即使“在之中”在存在论上首先由进行认识的在世来规定,首须解决的任务仍是从现象上描述认识之为在世界之中的存在和向着世界的存在。当对这种存在关系有所反思之时,被称作自然的那个存在者作为被认识者乃是当下给定了的。于这个存在者处碰不上认识活动本身。如果认识确乎“存在”,那么它只属于那个去认识的存在者。然而,即使在这个存在者身上,即在人这种物体身上,认识仍然不是现成的。认识无论如何不能像肉体属性那样从外部加以规定。既然认识属于这个存在者,同时却又不是外在性质,那么认识就一定是“内在的”。人们愈是这样明白无误地主张认识首先和本来是“内在的”,主张认识同物理的和心理的存在者的存在方式其实一无相同之处,人们就愈是无条件地相信:在认识的本质问题方面,在主客体关系的澄清方面,他们的见解已经深入了。因为只有现在才可能产生出这样的问题来:这个进行认识的主体怎么从他的内在“范围”出来并进入“一个不同的外在的”范围?认识究竟怎么能有一个对象?必须怎样来设想这个对象才能使主体最终认识这个对象而且不必冒跃入另一个范围之险?这一入手处尽可千变万化,但随之却始终漏过了这个认识主体的存在方式问题。诚然,当人们讨论这个主体的认识之时,这个主体的存在方式虽为明言却也向来已经在论题之中了。人们有时候也听到这样的担保:主体的“内”和主体的“内在范围”肯定不可被设想成一个“箱子”或一间“密室”那样。然而认识被首先锁闭于的其中的那种内在的“内”的肯定的含义是什么,或认识的这种“在内”的存在性质如何奠基于主体的存在方式——对这些问题却都讳莫如深。认识究竟如何能从这个“内在范围”“出去”,如何获得“超越”?只要这个问题一提出来,那么,无论怎样来解释这个“内在范围”,事情总已摆明了:人们只是发现认识成了问题,而并没有首先去澄清这个出此谜团的认识究竟是什么以及它究竟如何存在。

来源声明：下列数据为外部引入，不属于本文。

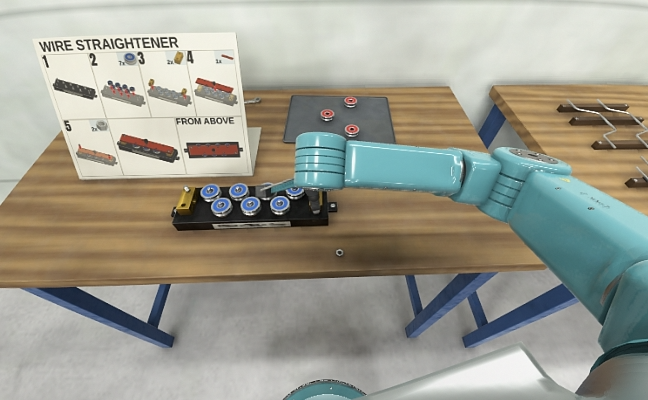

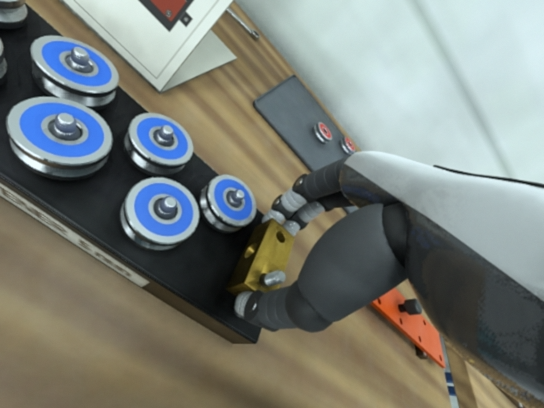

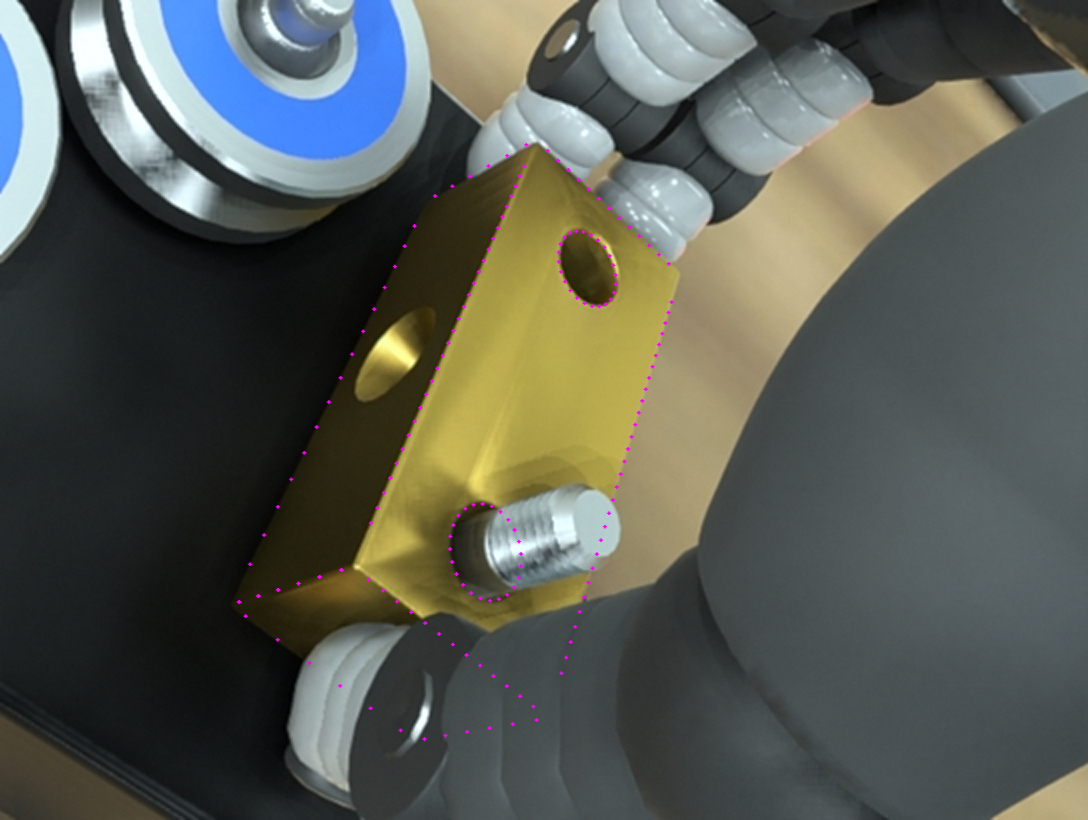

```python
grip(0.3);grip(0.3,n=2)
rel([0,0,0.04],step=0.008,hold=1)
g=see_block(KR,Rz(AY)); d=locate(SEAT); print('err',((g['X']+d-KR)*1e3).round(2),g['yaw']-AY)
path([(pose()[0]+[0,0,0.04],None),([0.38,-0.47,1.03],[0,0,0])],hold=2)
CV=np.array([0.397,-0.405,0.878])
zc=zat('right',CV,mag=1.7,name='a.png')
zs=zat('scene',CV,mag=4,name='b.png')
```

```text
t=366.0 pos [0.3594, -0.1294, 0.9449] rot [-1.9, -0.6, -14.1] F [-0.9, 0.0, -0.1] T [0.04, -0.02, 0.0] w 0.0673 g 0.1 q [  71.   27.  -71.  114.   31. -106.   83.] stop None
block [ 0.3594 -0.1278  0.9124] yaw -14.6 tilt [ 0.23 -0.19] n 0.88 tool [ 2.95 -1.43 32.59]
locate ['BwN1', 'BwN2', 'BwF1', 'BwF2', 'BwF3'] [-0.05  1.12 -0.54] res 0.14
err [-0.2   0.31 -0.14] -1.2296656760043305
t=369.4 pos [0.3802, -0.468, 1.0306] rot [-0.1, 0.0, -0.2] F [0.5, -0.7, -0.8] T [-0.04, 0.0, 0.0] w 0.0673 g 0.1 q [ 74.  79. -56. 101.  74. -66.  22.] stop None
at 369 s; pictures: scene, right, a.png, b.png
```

哪怕最浅近地使认识成为课题,也就已经未曾明言地同时道出了:认识是此在在世的一种样式,认识在在世这种存在建构中有其存在者层次上的根苗。但是,人们滞留在前面说到的那一入手处,而置这一情况若罔闻。认识是在世的一种存在方式。当我们指明这一现象实情的时候,人们可能会反对说:这样来解释认识就会否定认识问题。世界原本得在主体的超越活动中才能达到,今若预先设定认识已经依于它的世界而存在,那还有什么要问的?在最后这个问题中,又出现了现象上未经证明的虚构出来的“立足点”。舍此不论,究竟由何种最高法庭来判定:是否应当有以及在何种意义上应当有一种认识问题,而这种问题同认识现象本身以及认识者的存在方式却是两码事?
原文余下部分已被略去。